Старик моргнул, словно у него снова возникли проблемы со зрением, потом развернул лепешку, отломил кусок и, не сводя глаз с Нико, сунул в рот.
Слова вдруг посыпались одно за другим, как камни с горы.
— Мне кажется, что во мне этого нет. Эта работа... она хуже, чем я думал. Вчера вечером... — Он покачал головой. — Быть солдатом, защищать родину — это одно, но то, чем мы занимаемся, совсем другое.
— Нико, — мягко сказал Эш, — если ты больше не хочешь быть моим учеником, так и скажи. Я все устрою, и ты сможешь вернуться домой.
Нико сел на полке.
— А как же наш уговор?
— Ты сделал все, что мог. Много работал, старался, смотрел в лицо опасности. Просто скажи. Я прямо сейчас отведу тебя на пристань и найду место на каком-нибудь корабле. Утром ты уже уплывешь отсюда. У меня нет к тебе никаких претензий. Если бы мог, я бы и сам так поступил.

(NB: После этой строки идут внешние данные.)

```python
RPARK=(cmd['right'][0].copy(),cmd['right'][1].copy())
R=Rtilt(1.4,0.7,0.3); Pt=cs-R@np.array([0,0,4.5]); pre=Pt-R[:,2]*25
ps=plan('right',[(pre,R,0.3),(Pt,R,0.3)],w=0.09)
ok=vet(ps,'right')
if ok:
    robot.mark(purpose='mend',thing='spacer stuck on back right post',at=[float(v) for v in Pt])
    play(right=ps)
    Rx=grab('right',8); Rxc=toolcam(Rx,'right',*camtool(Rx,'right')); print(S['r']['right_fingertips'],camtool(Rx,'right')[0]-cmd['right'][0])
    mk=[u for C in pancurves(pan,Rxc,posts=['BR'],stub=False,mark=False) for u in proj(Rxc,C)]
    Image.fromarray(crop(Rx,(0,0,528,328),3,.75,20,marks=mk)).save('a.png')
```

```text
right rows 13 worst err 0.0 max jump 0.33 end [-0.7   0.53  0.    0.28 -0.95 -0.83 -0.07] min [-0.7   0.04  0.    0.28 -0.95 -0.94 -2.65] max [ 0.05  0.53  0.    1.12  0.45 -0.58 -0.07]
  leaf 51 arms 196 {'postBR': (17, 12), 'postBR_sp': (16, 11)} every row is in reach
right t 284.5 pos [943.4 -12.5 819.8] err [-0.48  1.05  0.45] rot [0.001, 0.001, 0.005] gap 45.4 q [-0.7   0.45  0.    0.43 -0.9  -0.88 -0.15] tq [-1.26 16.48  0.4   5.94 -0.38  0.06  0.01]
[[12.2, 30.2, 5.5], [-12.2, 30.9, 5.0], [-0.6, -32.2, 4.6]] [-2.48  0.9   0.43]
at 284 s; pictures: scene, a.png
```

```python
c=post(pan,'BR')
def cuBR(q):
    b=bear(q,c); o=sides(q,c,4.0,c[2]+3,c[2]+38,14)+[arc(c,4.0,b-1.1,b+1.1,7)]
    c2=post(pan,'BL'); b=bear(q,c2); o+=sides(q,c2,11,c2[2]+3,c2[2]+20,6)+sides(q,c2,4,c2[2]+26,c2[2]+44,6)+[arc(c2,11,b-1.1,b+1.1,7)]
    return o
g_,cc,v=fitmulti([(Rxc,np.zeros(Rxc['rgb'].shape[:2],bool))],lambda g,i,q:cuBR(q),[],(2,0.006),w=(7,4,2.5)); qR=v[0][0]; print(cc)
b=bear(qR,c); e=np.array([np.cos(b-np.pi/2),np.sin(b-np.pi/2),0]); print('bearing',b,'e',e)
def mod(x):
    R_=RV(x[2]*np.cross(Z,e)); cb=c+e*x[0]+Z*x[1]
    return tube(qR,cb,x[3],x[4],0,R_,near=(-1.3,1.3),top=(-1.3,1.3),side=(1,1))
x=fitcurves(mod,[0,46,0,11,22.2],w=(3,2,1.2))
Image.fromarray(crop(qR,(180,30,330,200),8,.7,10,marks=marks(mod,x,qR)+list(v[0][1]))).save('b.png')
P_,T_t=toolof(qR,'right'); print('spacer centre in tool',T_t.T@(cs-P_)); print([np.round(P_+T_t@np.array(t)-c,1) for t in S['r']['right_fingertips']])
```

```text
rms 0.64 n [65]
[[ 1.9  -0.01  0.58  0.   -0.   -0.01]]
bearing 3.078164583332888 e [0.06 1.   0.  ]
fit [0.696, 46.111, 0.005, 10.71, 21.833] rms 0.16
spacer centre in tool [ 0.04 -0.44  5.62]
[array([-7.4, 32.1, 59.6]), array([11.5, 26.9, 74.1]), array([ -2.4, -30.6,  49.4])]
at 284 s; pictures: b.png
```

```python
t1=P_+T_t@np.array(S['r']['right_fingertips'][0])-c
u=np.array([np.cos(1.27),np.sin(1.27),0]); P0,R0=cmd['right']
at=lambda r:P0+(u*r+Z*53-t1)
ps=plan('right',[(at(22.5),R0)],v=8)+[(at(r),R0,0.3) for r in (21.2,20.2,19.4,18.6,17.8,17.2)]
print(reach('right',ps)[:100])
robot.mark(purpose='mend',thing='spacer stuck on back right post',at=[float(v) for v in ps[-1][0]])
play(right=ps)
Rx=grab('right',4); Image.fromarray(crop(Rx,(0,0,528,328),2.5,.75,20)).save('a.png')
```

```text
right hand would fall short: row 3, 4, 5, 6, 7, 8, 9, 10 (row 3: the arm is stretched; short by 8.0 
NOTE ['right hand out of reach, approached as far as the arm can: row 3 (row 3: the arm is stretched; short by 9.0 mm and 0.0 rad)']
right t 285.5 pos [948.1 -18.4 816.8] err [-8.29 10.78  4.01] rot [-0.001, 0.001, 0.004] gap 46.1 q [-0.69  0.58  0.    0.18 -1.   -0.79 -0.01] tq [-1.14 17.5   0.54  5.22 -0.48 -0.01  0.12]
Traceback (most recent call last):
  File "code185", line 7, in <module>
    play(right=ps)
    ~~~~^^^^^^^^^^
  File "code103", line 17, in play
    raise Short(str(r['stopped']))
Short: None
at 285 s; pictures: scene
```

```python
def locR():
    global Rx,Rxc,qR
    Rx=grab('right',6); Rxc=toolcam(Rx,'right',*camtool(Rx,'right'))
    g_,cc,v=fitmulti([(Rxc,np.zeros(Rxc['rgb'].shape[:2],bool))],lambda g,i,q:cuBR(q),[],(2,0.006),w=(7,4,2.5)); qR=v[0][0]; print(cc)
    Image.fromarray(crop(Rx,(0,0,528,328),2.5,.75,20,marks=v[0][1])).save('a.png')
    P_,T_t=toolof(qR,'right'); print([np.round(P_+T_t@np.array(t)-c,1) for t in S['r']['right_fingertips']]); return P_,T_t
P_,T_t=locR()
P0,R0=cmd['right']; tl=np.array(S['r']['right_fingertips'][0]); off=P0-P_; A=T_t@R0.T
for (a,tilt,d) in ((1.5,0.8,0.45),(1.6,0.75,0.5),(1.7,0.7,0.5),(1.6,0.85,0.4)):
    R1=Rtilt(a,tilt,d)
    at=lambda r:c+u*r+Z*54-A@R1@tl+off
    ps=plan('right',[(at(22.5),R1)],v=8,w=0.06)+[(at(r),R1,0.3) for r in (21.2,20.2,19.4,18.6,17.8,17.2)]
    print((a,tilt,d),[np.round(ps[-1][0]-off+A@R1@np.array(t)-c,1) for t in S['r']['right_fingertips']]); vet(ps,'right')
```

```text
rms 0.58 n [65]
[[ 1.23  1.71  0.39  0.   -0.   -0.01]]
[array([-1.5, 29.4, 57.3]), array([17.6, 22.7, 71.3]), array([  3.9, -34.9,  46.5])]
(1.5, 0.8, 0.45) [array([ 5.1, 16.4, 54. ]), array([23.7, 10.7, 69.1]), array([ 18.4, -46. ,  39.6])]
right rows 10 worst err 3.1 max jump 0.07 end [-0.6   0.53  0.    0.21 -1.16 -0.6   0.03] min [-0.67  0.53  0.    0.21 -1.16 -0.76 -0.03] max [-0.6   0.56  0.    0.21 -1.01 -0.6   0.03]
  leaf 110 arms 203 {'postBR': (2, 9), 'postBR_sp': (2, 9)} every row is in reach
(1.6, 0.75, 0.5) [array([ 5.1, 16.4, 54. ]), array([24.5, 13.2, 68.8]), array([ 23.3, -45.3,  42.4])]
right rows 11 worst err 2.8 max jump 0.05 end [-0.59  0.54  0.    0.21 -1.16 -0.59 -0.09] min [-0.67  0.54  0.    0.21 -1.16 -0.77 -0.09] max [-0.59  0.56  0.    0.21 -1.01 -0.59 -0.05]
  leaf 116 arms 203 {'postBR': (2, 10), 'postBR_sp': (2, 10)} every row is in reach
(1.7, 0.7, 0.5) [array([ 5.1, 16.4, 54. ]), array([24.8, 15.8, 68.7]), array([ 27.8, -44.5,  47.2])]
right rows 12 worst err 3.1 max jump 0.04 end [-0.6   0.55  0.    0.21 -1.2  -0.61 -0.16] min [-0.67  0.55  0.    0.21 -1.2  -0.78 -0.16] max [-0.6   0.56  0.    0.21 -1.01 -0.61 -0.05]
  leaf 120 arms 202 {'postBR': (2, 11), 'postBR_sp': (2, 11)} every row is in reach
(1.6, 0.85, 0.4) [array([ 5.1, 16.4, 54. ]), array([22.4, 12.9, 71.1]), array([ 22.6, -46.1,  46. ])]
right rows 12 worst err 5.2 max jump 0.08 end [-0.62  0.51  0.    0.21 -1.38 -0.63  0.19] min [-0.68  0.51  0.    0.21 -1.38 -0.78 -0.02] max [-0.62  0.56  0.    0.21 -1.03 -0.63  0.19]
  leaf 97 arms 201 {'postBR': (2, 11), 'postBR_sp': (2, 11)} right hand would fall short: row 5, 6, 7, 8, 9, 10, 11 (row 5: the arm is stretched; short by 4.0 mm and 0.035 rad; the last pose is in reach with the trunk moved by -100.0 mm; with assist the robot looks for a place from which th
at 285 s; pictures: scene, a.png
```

А ведь Серезе была права, понял вдруг Нико. Он и впрямь хороший человек.
Эш завернул в бумагу остаток лепешки, отвернулся и убрал ее в мешок.
— Так ты хочешь уехать? — ровным голосом спросил старик, все еще стоя спиной к Нико.
Нико смотрел на него сверху. Сегодня Эш выглядел не просто усталым — он едва держался на ногах. И в его позе — неподвижной, с опущенными плечами и поникшей головой — заключалось все ожидание ответа.
Вопрос повис в воздухе, разрастаясь, отодвигая их друг от друга, делая чужаками, идущими каждый своим путем.
В голове у Нико как будто что-то блеснуло.
«Ты же умираешь».
Эти повторяющиеся головные боли, это постоянное употребление листьев дульче, это желание взять ученика... Эш был болен и знал, что добром дело уже не кончится.
Груз знания придавил Нико.
«Я никогда не прощу себе, если брошу больного старика одного в этом жутком месте».
— Нет, мастер, — услышал он собственный голос, — наверное, это город так на меня действует, вот и все.
Эш не повернулся сразу, но плечи его медленно расправились. Он перевел дыхание, а когда повернулся, никакой дистанции между ними уже не было, и оба вернулись к своим привычным ролям, мастера и ученика.
— Тебе надо хорошенько поспать. Завтра у нас долгий день. Если захочешь, поговорим утром.
Нико лег, положив под голову руку. Эш принял позу для медитации, выровнял дыхание и сосредоточил взгляд на двери.
Нико смотрел на потолок, до которого было не больше двух футов, и видел трещины в штукатурке, темные пятна сырости, теплый дрожащий отсвет лампы. Он слушал, как звякают, проваливаясь и катясь вниз, монетки. Он представлял их долгий путь по невидимым желобкам, путь, заканчивающийся в крепком, надежном сейфе, спрятанном в глубоком подвале.
Сколько еще осталось старику? Должно быть, у него какая-то болезнь, что-то неизлечимое.
Он знал теперь, что останется со стариком до конца, несмотря на все сомнения, несмотря даже на то, что решение это основано на чувстве верности и сострадании, а не на искреннем желании остаться.